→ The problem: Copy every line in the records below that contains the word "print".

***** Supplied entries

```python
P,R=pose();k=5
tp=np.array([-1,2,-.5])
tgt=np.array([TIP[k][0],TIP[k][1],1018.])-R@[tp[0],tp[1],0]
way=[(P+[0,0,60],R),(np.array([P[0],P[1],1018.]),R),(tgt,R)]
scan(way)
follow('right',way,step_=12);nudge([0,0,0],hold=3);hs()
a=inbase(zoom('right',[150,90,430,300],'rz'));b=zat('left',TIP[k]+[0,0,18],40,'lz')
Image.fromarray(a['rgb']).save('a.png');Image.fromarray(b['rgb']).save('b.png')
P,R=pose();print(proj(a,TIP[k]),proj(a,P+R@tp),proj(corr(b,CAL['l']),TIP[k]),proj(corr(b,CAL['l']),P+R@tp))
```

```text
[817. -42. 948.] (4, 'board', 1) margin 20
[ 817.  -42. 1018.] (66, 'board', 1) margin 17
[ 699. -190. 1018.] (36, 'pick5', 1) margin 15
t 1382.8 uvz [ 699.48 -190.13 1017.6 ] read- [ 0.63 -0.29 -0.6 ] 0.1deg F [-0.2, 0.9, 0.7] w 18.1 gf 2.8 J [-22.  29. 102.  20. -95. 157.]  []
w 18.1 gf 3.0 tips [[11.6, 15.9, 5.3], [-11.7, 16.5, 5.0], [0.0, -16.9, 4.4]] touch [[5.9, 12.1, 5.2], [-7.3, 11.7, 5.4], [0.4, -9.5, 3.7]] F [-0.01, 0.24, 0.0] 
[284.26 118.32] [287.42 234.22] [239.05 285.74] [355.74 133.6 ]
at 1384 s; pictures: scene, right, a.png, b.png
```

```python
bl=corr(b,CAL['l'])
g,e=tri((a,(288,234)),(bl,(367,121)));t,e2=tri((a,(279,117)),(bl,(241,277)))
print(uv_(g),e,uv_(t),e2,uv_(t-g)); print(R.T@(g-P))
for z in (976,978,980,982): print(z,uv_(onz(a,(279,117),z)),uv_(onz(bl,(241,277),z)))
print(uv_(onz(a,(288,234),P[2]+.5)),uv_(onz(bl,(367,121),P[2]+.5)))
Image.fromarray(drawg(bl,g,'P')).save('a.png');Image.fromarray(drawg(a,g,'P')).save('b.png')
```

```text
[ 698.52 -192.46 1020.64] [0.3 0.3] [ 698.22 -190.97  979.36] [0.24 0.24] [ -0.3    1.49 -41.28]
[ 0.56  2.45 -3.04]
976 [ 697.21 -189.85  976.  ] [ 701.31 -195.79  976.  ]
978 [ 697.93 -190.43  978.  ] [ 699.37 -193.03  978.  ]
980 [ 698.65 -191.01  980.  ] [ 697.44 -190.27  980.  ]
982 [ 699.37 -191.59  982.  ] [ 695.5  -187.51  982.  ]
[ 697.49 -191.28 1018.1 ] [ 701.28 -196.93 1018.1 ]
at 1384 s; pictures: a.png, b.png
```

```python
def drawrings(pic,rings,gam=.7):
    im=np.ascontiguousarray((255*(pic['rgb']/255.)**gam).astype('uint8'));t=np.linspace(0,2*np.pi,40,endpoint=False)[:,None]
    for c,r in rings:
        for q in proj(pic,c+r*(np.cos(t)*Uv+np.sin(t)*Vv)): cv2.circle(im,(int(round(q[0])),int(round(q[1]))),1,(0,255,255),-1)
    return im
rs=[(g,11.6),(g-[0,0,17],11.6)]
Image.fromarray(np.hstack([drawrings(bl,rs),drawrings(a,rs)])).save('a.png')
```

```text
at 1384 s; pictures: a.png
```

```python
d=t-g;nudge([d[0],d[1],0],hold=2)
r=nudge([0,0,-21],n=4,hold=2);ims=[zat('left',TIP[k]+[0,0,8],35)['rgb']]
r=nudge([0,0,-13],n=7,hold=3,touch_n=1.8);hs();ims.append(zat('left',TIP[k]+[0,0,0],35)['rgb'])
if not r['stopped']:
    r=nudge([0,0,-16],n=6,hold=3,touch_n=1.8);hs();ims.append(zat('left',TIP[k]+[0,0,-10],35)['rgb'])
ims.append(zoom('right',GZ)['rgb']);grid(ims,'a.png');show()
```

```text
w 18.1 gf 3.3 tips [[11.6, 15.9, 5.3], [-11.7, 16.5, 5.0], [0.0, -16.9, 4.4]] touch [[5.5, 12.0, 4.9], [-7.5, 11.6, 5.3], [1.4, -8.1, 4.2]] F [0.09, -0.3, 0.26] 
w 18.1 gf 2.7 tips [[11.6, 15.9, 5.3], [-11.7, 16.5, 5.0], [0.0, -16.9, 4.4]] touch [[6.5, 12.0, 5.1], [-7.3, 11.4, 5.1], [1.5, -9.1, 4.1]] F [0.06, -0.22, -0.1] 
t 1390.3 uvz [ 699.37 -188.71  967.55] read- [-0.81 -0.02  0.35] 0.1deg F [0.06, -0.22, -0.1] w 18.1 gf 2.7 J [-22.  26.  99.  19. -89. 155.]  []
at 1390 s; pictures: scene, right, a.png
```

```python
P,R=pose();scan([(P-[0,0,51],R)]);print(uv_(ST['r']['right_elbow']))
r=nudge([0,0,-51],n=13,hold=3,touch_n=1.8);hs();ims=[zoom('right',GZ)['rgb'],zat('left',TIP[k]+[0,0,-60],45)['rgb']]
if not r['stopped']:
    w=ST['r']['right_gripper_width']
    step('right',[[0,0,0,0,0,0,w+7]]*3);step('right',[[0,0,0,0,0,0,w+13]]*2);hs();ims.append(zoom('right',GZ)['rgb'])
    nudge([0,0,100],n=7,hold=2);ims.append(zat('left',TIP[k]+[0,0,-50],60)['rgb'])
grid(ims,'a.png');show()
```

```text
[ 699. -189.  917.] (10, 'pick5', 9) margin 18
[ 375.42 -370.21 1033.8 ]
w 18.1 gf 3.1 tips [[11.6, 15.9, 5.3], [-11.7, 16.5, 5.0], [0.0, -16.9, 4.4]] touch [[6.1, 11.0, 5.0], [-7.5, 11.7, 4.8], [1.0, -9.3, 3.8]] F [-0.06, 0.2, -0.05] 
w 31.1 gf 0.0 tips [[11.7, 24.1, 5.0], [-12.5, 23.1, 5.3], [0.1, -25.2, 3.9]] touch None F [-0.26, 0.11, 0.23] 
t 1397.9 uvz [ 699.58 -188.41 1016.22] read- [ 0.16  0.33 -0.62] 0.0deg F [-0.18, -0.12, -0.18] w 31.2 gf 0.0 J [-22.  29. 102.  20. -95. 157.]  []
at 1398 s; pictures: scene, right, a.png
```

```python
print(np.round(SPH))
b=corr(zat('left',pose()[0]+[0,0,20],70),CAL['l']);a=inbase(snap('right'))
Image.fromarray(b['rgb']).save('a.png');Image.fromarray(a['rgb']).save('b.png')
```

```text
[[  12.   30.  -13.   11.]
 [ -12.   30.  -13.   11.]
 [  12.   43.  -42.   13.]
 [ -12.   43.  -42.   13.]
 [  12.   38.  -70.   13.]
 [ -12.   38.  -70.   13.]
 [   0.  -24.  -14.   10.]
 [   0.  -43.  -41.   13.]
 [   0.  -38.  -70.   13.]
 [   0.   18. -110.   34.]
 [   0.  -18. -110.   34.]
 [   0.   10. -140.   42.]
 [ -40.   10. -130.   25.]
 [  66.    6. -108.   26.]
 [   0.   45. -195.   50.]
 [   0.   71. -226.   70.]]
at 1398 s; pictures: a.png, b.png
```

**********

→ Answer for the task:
P,R=pose();print(proj(a,TIP[k]),proj(a,P+R@tp),proj(corr(b,CAL['l']),TIP[k]),proj(corr(b,CAL['l']),P+R@tp))
print(uv_(g),e,uv_(t),e2,uv_(t-g)); print(R.T@(g-P))
for z in (976,978,980,982): print(z,uv_(onz(a,(279,117),z)),uv_(onz(bl,(241,277),z)))
print(uv_(onz(a,(288,234),P[2]+.5)),uv_(onz(bl,(367,121),P[2]+.5)))
P,R=pose();scan([(P-[0,0,51],R)]);print(uv_(ST['r']['right_elbow']))
print(np.round(SPH))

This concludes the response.